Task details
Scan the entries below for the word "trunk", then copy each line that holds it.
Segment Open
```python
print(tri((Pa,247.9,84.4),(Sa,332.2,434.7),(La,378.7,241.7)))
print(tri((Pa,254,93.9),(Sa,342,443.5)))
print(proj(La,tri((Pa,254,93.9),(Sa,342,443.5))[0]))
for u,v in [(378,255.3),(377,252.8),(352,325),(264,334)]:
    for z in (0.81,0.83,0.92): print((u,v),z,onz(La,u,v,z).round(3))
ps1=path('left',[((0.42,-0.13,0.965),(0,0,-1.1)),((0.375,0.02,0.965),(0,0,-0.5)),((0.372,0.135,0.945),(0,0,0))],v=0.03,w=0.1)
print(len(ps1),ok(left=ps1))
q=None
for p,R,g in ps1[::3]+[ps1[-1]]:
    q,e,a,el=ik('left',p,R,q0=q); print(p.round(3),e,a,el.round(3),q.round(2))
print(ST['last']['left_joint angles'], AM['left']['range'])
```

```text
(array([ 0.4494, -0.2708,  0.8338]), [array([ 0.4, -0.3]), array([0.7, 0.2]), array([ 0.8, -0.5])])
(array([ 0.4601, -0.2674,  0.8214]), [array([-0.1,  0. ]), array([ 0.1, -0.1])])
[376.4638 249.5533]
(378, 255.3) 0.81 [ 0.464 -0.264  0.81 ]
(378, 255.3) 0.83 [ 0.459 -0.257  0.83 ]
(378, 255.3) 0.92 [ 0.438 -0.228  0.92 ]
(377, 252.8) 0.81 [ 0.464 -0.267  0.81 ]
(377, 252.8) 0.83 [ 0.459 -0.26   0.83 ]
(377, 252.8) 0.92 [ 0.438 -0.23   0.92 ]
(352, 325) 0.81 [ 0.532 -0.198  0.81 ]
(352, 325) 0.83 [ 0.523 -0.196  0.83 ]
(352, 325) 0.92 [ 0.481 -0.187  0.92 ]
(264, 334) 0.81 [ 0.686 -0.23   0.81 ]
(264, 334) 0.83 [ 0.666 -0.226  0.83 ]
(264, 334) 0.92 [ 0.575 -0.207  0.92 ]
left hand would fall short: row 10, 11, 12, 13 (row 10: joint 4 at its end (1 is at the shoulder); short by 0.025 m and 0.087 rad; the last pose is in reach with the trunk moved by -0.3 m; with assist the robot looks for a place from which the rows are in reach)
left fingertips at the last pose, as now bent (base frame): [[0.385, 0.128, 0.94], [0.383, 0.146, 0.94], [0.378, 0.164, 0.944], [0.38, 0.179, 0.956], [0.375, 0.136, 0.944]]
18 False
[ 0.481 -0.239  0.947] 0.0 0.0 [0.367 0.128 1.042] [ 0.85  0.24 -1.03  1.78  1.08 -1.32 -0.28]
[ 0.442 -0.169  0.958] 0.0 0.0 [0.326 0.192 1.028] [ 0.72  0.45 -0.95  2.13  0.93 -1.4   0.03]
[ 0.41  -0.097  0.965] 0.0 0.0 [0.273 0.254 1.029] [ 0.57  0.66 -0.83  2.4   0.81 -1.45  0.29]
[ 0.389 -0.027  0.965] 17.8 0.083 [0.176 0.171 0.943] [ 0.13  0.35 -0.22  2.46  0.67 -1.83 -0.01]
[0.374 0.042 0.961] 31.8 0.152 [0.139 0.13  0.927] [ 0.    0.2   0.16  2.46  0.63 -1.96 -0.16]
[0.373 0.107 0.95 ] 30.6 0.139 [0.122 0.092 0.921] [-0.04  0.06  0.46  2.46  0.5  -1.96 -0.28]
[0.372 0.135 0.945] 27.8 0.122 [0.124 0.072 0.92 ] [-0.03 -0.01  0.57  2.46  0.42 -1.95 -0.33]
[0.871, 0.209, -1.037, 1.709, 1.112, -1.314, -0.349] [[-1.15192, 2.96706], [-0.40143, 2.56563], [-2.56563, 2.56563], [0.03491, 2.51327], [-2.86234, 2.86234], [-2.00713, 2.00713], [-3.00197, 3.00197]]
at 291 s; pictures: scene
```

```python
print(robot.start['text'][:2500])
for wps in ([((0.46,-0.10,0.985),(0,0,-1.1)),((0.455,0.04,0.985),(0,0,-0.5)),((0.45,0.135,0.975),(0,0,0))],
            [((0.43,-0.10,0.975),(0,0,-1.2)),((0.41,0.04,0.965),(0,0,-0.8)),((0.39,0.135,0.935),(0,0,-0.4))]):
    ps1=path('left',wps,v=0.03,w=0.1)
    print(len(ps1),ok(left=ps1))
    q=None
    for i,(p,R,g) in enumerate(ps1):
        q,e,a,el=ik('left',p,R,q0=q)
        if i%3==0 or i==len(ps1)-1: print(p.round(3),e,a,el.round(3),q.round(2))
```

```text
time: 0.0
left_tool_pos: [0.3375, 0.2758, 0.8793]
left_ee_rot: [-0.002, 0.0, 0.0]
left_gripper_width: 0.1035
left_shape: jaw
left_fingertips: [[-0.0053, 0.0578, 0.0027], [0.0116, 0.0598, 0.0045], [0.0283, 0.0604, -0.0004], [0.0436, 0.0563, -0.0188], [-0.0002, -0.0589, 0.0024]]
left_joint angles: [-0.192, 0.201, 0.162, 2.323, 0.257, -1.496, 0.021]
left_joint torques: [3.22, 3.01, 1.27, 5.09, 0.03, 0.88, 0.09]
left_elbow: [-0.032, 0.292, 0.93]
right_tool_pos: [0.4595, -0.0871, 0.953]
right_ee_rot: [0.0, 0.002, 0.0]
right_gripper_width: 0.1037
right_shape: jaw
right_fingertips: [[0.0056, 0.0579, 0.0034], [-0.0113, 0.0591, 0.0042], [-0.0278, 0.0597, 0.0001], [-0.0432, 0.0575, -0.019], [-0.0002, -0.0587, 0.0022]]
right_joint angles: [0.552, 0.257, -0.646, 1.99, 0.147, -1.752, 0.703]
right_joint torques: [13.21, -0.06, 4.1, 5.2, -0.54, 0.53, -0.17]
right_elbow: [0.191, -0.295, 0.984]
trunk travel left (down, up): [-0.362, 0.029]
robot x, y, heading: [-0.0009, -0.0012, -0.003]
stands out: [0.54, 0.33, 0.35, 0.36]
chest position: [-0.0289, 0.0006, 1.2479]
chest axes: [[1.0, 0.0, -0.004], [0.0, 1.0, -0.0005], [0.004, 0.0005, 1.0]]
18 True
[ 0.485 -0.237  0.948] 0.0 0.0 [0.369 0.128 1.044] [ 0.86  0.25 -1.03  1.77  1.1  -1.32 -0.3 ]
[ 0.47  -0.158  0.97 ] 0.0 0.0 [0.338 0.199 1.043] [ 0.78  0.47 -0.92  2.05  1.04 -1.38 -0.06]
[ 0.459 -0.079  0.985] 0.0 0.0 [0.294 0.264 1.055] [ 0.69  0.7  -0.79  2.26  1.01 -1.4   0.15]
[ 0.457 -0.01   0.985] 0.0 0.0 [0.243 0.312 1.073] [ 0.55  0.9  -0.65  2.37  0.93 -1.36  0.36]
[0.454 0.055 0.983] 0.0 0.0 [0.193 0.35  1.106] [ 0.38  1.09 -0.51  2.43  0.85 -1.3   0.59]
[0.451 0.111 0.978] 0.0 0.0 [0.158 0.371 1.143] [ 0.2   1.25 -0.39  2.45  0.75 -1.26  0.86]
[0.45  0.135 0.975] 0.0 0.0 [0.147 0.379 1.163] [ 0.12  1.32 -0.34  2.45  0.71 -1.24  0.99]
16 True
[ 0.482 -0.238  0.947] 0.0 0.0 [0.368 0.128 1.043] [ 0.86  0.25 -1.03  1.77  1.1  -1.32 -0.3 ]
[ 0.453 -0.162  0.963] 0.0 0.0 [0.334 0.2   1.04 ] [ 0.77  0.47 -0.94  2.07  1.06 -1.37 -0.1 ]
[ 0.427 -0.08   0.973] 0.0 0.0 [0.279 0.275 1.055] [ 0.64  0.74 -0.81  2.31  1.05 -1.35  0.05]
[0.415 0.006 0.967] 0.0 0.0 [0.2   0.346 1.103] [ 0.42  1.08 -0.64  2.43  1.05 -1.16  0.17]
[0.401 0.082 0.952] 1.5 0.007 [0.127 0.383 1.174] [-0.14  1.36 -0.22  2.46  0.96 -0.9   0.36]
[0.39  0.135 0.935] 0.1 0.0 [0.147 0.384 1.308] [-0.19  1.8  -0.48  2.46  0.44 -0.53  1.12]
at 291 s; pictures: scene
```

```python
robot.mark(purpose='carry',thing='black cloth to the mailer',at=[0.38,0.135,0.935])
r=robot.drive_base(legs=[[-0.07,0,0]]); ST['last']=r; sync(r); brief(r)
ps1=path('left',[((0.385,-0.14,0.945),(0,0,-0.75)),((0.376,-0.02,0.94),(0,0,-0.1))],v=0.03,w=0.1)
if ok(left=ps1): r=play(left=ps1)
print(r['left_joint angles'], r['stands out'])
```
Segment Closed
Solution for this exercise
left hand would fall short: row 10, 11, 12, 13 (row 10: joint 4 at its end (1 is at the shoulder); short by 0.025 m and 0.087 rad; the last pose is in reach with the trunk moved by -0.3 m; with assist the robot looks for a place from which the rows are in reach)
trunk travel left (down, up): [-0.362, 0.029]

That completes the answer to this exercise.